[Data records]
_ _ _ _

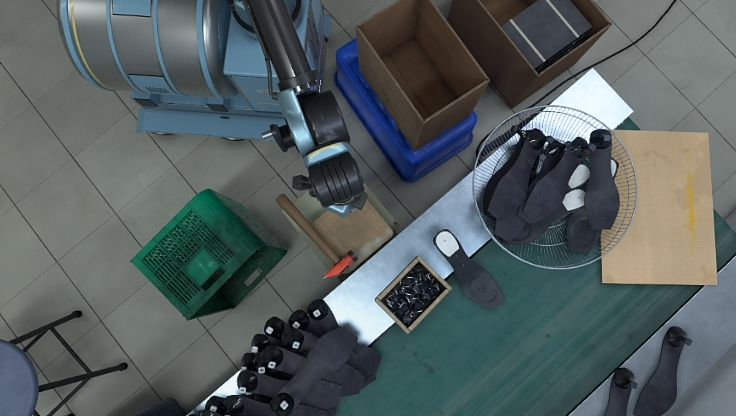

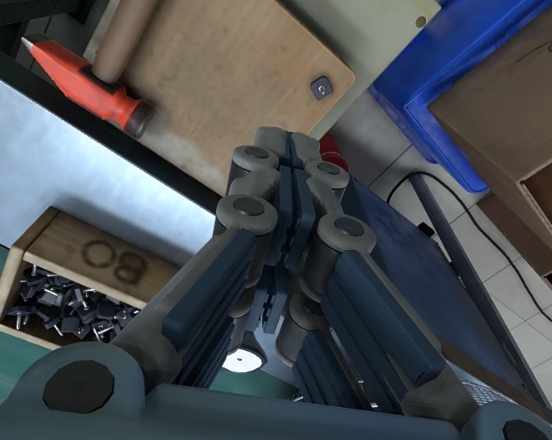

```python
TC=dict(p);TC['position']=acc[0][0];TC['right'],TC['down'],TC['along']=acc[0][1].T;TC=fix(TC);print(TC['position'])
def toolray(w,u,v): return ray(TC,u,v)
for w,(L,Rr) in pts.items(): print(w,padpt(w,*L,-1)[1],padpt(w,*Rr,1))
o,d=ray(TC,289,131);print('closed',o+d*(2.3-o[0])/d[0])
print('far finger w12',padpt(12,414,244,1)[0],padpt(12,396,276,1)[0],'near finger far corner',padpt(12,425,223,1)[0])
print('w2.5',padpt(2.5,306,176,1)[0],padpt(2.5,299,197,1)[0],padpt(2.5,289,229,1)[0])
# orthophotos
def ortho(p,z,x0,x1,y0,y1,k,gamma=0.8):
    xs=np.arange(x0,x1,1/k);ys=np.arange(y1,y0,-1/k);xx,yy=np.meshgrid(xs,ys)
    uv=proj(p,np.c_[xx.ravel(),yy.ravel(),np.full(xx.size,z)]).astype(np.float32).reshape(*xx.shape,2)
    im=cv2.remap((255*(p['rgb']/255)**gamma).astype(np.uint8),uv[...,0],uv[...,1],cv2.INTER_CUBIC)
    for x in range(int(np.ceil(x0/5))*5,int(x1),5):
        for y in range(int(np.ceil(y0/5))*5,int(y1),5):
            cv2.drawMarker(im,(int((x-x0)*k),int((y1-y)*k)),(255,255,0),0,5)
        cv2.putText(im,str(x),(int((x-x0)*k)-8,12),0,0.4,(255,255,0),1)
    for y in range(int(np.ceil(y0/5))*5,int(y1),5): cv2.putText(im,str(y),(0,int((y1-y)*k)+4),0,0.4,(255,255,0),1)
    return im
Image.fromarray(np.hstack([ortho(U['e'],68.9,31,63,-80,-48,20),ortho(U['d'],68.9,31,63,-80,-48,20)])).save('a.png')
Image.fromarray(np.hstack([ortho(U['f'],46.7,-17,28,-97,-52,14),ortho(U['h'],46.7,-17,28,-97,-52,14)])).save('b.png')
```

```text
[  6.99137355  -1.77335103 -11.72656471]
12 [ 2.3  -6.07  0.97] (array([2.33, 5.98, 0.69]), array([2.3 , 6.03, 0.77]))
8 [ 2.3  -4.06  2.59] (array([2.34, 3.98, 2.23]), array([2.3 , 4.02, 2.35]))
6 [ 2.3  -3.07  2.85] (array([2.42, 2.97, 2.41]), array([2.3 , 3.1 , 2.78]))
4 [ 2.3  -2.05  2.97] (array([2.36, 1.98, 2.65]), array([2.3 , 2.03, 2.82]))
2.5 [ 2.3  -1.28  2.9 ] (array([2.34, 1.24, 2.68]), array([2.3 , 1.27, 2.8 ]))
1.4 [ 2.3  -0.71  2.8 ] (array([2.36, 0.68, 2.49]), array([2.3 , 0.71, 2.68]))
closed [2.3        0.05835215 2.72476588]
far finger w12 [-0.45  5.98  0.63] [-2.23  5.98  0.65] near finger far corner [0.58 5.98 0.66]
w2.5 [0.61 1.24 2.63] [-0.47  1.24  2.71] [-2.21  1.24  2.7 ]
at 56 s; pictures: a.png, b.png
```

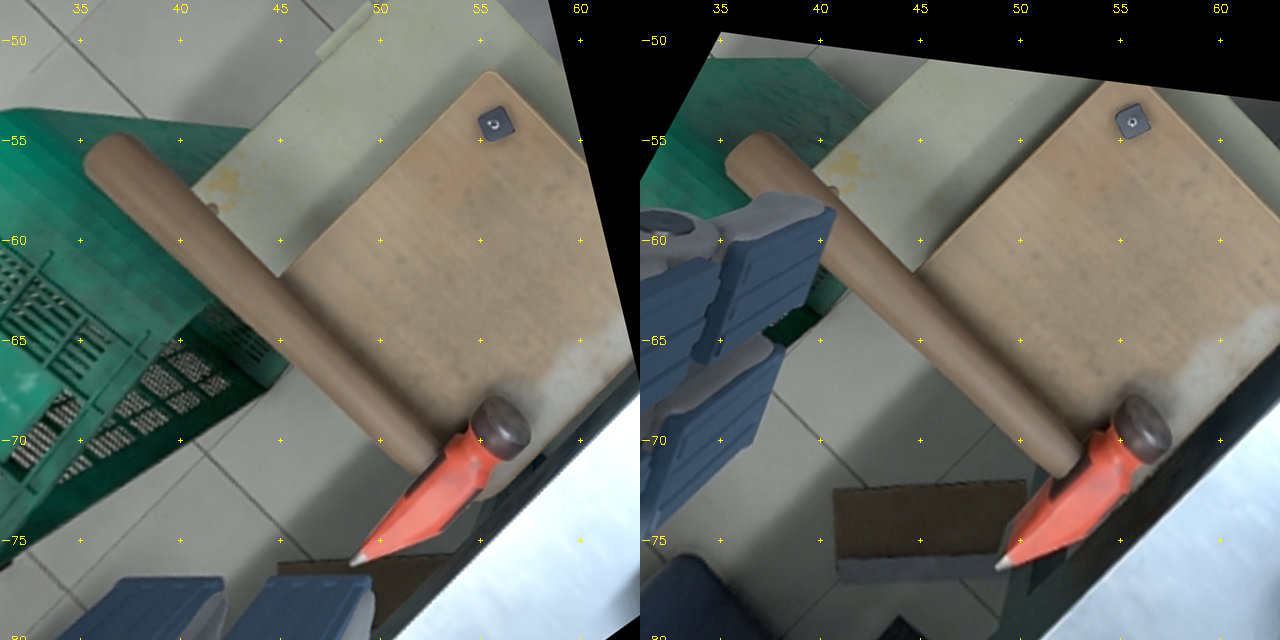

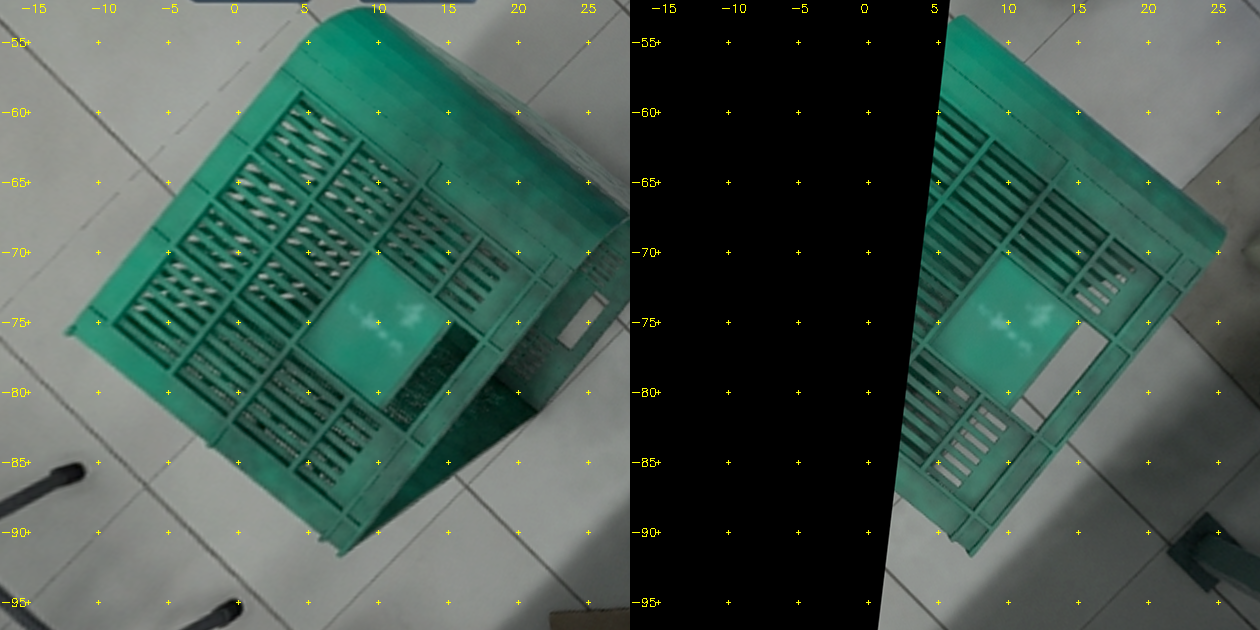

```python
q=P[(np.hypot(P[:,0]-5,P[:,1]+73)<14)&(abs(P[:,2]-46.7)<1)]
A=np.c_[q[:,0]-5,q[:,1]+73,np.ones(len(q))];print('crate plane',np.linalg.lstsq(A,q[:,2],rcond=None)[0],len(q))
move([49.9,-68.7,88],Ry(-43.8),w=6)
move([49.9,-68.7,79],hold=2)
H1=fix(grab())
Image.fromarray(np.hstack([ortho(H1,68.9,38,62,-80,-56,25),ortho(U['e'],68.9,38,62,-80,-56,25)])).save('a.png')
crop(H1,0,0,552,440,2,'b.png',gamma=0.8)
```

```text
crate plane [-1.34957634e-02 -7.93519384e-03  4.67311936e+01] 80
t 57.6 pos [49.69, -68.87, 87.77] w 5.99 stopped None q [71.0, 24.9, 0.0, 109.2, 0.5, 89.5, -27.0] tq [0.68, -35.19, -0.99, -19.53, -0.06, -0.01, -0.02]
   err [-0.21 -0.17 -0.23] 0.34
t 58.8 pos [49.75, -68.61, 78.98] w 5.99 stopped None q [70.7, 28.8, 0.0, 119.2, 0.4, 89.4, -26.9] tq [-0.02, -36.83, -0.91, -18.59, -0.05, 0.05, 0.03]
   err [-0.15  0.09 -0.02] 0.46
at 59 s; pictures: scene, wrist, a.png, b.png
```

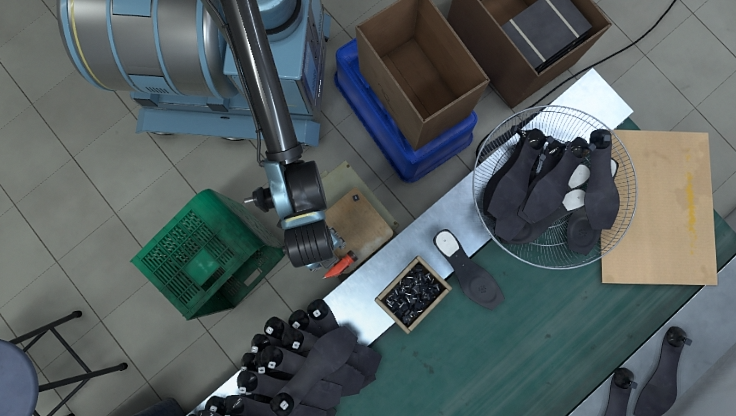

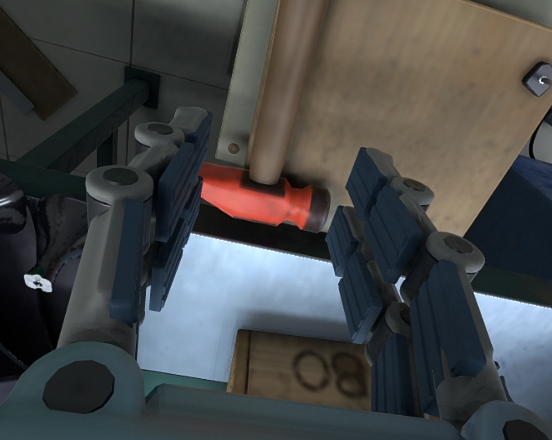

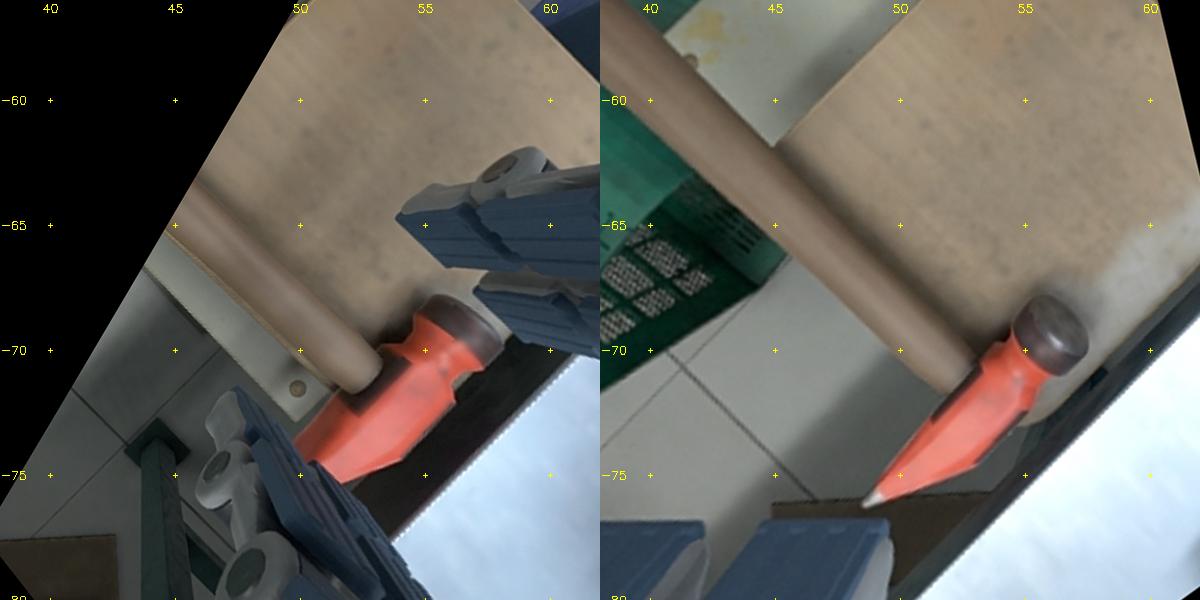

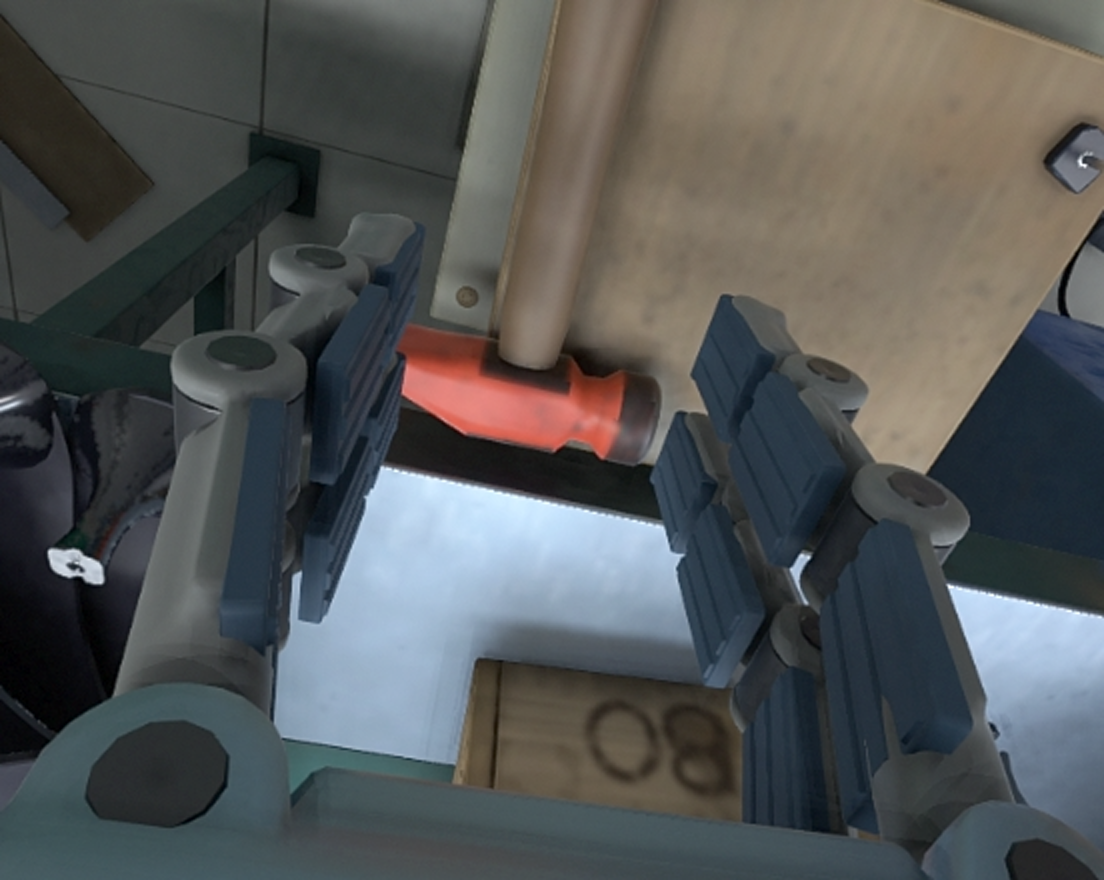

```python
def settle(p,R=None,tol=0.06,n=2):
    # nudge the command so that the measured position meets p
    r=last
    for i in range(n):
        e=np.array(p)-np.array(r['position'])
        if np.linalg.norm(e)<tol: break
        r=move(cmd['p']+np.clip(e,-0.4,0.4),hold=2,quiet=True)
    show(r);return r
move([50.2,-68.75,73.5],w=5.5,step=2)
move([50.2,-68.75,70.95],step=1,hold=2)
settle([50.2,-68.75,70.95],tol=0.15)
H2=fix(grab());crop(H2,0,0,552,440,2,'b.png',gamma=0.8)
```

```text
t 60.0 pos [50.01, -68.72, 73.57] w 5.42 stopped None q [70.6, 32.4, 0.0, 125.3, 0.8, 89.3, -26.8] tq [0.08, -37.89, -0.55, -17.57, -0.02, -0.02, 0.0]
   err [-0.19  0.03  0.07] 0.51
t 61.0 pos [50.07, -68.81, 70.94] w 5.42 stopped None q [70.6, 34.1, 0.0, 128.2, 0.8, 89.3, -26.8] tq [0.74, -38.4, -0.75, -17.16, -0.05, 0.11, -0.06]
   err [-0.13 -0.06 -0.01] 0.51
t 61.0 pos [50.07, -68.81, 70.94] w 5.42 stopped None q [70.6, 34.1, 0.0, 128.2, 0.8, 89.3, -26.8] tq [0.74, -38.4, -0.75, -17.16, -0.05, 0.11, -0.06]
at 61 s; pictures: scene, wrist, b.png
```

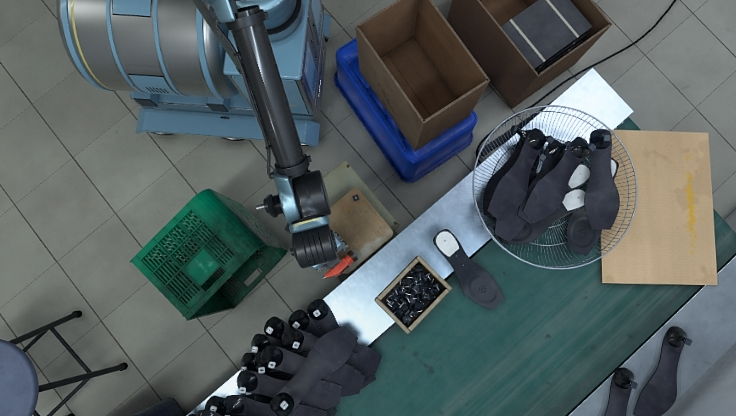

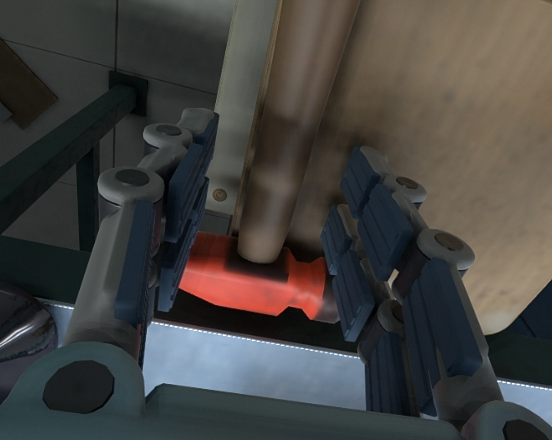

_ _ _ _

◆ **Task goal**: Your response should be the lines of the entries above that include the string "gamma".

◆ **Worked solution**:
def ortho(p,z,x0,x1,y0,y1,k,gamma=0.8):
    im=cv2.remap((255*(p['rgb']/255)**gamma).astype(np.uint8),uv[...,0],uv[...,1],cv2.INTER_CUBIC)
crop(H1,0,0,552,440,2,'b.png',gamma=0.8)
H2=fix(grab());crop(H2,0,0,552,440,2,'b.png',gamma=0.8)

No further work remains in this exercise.